Written By Alexis Mitchell UNCC’18
Posttraumatic stress disorder (PTSD) can affect overall health and mental and social functioning for adolescents (Giaconia et al., 1995). As children age there is more opportunity for exposure to trauma and thus increasing likelihood of temporary or lasting damage to mental and social functioning. A national study asked 4,023 adolescents about experiencing or witnessing trauma. Results suggested 8% experienced sexual assault, 22% experienced physical assault, and 39% witnessed violence (Kilpatrick et al., 2000). These statistics represent the importance of studying the effects of PTSD and trauma-exposure for adolescents.
Giaconia and her colleagues conducted a longitudinal study designed to provide epidemiological information about exposure to traumas and PTSD in a community population of older adolescents (1995). In addition to estimating the prevalence of traumatic events and PTSD overall and by gender, they also examined the relationship between the experiences of traumas /lifetime diagnosis of PTSD and current emotional, behavioral, social, and academic functioning at age 18 (Giaconia et al., 1995). Data was collected in waves from the 284 adolescent participants, beginning in 1977, at ages 5, 9, 15, and 18 (data collection ended in 1990).
The current behavioral, emotional, academic, and social functioning at 18 years old was assessed through self-report measures and school records. Concerning prevalence, more than 40% of adolescents in this primarily white, working class community sample experienced traumas by age 18. 6.3% of the total sample met a lifetime diagnosis of PTSD, whereas 14.5 % of the remaining sample experienced trauma without meeting criterion for diagnosis of PTSD.

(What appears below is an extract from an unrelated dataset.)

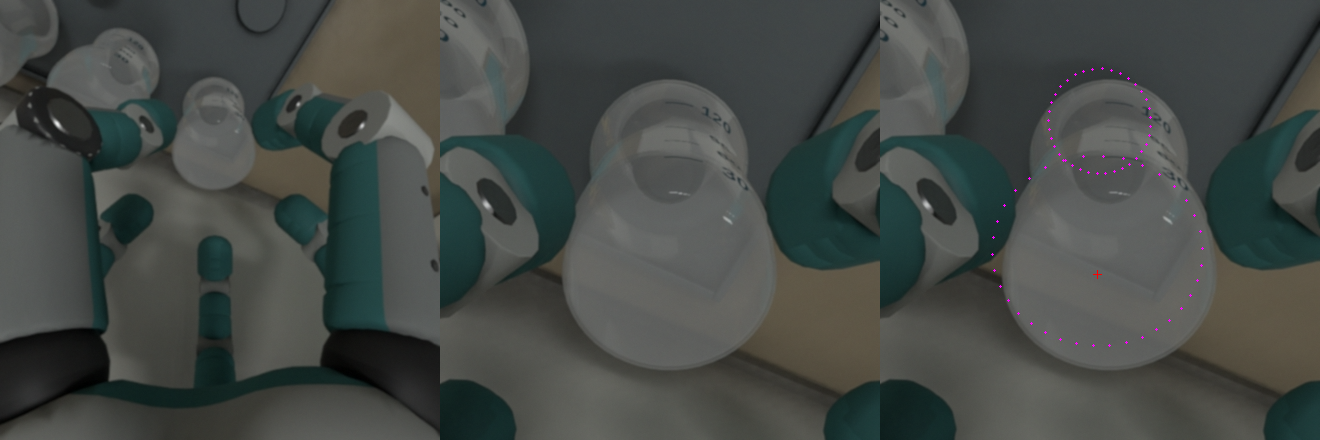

In this study, adolescents with a lifetime diagnosis of PTSD demonstrated substantial and widespread impairment in almost every expanse of functioning at age 18. PTSD diagnosed adolescents were 4 times as likely to be clinically identified with internalizing problems (being withdrawn, anxious-depressed) and 12 times as likely to reach clinical levels of externalizing problems (being aggressive, delinquency). In addition, the adolescents diagnosed with PTSD reported significantly more problems in interpersonal relationships, greater risks for suicidal thoughts, reported significantly lower ratings of perceived health, greater number of sick days, and had lower high school grade point averages than youth who had not experienced any trauma.
In addition to the PTSD diagnosed youth, the youth who had experienced trauma but did not meet all criterion for PTSD diagnosis, were also reported as having a higher risk for poor academic performance, suicidal ideation, suicide attempts, and poorer health. Notably, youth with PTSD were seven times as likely as the no-trauma youths and four times as likely as trauma-only (not diagnosed) youths to meet criteria for at least one of five other mental disorders. Especially striking, more than 40% of adolescents with PTSD specifically met the criteria for major depression. The association between PTSD and serious substance dependence was also noteworthy- with almost half of PTSD youths having alcohol dependence and two thirds having drug dependence.
This research is important because it highlights the potential damaging effects of PTSD to development and overall functioning of adolescents. The participants in this study who were diagnosed with PTSD displayed behavior problems, performed poorly academically, reported alarming suicidal ideation and attempts, and had increasingly more interpersonal problems and more somatic complaints.
It is important for research of this nature to continue and expand because not all victims of trauma are seen and diagnosed by medical personnel. It is not simply the diagnosis of PTSD that is important- the treatment that is implemented should include therapy to help individuals cope and adjust their lives in a positive way, as to avoid the issues highlighted in this study.
Giaconi et al., (1995). Traumas and Posttraumatic Stress Disorder in a Community Population of Older Adolescents. Journal of the American Academy of Child & Adolescent Psychiatry, 34(10), 1369-1380.
Kilpatrick, D., et al. (2000). Risk factors for adolescent substance abuse and dependence: Data from a national sample. Journal of Consulting and Clinical Psychology, 68, 19-30.